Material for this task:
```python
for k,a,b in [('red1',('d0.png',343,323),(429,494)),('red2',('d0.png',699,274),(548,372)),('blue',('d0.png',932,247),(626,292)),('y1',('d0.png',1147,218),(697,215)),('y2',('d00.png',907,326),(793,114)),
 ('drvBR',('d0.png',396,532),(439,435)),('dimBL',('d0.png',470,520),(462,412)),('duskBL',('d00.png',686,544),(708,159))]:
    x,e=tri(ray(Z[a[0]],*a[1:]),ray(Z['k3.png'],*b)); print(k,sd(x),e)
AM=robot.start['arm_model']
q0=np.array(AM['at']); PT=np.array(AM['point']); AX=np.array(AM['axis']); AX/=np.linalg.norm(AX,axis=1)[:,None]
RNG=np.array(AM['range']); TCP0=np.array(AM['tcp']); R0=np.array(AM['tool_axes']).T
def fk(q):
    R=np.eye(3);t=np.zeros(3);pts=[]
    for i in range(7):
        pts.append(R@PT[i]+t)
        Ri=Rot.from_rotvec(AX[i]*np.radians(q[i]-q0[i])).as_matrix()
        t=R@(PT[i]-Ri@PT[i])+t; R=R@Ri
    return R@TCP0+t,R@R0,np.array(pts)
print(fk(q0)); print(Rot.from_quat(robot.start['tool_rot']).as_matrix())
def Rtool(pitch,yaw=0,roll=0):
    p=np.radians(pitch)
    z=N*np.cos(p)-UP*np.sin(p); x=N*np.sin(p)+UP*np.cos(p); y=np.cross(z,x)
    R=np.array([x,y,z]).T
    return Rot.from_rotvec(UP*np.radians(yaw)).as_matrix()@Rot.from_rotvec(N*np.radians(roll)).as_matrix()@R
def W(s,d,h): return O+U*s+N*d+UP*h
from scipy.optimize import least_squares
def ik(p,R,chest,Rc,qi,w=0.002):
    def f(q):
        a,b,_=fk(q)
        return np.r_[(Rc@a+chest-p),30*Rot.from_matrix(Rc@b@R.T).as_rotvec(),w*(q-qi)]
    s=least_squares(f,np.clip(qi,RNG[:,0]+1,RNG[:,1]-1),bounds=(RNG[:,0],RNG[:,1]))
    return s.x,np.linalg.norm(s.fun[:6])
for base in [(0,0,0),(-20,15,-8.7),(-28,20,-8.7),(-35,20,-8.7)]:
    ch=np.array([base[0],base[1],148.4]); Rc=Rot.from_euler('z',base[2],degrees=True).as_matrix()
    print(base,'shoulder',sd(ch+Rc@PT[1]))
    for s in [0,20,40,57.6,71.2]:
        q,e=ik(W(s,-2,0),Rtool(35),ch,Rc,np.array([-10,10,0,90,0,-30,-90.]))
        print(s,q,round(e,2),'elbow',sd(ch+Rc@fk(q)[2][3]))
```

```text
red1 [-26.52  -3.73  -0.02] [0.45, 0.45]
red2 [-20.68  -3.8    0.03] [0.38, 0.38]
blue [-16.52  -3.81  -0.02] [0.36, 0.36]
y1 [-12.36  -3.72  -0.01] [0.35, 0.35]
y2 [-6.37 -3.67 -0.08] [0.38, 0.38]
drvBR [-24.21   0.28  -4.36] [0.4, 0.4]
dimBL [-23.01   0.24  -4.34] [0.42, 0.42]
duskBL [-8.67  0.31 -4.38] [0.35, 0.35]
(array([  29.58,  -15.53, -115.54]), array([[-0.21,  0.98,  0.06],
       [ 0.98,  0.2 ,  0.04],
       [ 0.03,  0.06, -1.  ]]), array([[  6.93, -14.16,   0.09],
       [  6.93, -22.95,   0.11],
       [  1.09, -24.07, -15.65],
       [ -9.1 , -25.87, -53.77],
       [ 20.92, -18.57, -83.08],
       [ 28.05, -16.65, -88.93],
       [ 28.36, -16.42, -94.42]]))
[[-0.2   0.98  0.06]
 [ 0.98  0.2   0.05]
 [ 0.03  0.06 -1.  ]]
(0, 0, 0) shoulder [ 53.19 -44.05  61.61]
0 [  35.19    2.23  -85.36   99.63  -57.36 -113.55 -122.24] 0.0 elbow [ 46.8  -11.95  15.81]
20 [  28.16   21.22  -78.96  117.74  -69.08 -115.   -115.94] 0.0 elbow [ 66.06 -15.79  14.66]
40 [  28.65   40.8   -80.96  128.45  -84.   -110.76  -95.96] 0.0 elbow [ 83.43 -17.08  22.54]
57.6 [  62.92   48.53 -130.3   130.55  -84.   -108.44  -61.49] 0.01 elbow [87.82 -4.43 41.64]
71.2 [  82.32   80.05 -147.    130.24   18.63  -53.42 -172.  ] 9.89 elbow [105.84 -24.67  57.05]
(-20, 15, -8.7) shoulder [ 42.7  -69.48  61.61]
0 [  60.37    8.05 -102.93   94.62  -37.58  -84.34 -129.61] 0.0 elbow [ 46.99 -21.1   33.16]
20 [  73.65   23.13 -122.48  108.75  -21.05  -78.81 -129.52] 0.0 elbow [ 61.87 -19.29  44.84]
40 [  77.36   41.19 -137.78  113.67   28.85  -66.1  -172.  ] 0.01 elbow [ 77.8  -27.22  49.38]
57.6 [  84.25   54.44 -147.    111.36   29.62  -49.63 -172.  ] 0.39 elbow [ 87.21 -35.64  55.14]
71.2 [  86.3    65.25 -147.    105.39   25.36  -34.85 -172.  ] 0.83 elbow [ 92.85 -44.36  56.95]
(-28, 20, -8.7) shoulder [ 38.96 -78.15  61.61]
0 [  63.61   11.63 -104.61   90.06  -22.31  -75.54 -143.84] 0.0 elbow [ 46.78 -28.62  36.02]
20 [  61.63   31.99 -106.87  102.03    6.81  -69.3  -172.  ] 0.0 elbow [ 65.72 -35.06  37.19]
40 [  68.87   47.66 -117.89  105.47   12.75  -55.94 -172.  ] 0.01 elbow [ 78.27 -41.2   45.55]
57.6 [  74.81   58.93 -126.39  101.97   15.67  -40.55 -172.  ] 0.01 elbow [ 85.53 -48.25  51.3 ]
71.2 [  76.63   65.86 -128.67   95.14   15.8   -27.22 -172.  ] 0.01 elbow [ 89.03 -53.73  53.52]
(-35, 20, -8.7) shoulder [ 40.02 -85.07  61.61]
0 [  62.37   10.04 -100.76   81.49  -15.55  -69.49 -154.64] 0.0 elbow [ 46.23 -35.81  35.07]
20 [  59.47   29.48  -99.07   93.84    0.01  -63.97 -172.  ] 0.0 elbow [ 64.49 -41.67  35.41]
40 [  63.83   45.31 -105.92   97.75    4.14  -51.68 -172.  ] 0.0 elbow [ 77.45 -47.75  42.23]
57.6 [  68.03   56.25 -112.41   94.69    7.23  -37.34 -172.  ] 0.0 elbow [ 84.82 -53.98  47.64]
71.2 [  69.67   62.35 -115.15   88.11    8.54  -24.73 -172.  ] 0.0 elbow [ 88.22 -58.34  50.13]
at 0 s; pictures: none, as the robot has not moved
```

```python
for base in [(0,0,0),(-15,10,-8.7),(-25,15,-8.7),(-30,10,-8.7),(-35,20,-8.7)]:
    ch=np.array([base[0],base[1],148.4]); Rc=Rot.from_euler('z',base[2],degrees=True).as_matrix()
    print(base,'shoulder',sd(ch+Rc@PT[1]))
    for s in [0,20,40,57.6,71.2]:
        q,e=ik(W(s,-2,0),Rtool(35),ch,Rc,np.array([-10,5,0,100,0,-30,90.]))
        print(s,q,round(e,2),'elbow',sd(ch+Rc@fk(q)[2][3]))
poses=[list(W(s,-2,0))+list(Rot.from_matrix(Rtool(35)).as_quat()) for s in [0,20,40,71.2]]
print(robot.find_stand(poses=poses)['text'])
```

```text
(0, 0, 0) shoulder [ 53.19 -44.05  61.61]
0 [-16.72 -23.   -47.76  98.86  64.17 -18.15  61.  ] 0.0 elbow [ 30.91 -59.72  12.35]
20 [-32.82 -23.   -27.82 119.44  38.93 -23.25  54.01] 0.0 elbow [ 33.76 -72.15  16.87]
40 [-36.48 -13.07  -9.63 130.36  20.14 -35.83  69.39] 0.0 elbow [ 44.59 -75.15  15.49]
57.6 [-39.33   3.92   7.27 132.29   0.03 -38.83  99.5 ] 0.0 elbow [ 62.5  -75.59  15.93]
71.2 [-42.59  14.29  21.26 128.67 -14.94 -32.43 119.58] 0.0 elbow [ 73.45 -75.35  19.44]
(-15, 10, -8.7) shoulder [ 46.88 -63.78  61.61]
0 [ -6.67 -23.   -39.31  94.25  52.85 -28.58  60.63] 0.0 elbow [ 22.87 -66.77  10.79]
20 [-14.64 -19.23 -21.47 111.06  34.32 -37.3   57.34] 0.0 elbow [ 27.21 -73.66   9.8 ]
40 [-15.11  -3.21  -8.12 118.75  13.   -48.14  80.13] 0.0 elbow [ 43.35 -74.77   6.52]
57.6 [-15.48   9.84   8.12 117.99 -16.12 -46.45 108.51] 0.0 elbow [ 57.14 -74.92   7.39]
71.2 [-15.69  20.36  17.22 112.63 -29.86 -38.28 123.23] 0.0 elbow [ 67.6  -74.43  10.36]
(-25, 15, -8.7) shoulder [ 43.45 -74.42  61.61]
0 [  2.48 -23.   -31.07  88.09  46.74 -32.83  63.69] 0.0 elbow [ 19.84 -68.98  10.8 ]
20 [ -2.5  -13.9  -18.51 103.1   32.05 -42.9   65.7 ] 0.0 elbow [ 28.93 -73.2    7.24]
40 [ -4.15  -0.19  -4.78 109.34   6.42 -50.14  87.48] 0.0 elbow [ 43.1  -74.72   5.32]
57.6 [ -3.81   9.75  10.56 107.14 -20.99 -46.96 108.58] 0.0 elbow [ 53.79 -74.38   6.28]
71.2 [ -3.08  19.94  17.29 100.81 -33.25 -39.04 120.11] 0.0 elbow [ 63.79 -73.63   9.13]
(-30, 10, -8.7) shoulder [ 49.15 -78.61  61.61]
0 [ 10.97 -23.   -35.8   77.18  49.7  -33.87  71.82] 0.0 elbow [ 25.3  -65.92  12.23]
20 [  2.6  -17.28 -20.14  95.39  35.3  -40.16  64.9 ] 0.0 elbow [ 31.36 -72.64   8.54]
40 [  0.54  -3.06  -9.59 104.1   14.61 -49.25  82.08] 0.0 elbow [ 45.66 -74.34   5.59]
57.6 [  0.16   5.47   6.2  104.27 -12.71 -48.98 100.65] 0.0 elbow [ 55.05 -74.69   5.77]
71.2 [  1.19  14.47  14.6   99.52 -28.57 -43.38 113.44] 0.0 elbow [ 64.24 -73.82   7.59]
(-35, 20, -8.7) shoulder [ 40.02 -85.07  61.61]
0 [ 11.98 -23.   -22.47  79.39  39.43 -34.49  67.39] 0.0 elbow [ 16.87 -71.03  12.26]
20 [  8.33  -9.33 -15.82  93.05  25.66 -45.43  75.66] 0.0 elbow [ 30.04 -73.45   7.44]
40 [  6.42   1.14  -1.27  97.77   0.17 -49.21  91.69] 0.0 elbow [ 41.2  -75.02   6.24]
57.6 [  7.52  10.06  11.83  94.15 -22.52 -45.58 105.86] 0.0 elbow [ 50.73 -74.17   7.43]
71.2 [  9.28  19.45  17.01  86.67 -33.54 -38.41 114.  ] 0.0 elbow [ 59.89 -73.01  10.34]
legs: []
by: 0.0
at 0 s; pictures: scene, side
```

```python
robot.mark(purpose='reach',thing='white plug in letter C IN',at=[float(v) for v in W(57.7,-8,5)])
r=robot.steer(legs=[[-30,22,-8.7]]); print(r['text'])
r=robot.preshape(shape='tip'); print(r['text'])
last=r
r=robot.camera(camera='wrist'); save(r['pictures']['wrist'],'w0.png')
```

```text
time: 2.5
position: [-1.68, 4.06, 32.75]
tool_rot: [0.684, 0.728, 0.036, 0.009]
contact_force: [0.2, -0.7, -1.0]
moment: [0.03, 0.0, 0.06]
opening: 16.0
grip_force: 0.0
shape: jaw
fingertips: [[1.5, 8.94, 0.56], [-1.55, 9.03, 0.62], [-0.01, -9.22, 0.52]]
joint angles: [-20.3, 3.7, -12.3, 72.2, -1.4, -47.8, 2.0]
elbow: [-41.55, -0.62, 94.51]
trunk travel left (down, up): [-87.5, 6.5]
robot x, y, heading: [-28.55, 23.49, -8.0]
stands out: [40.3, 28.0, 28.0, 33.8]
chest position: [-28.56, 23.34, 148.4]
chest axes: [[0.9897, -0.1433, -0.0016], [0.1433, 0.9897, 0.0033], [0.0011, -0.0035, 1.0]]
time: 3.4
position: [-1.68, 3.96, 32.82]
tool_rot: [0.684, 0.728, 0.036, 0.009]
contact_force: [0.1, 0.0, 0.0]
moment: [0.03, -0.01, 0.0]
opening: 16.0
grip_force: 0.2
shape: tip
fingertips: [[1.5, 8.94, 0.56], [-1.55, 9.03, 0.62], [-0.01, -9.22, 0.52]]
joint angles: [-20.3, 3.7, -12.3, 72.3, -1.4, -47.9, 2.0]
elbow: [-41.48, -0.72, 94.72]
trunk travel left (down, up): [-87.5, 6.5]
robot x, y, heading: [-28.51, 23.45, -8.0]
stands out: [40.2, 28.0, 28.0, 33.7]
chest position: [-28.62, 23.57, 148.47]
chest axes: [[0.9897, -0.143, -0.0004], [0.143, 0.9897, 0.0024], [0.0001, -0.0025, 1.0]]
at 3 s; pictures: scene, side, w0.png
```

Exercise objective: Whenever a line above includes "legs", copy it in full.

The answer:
legs: []
r=robot.steer(legs=[[-30,22,-8.7]]); print(r['text'])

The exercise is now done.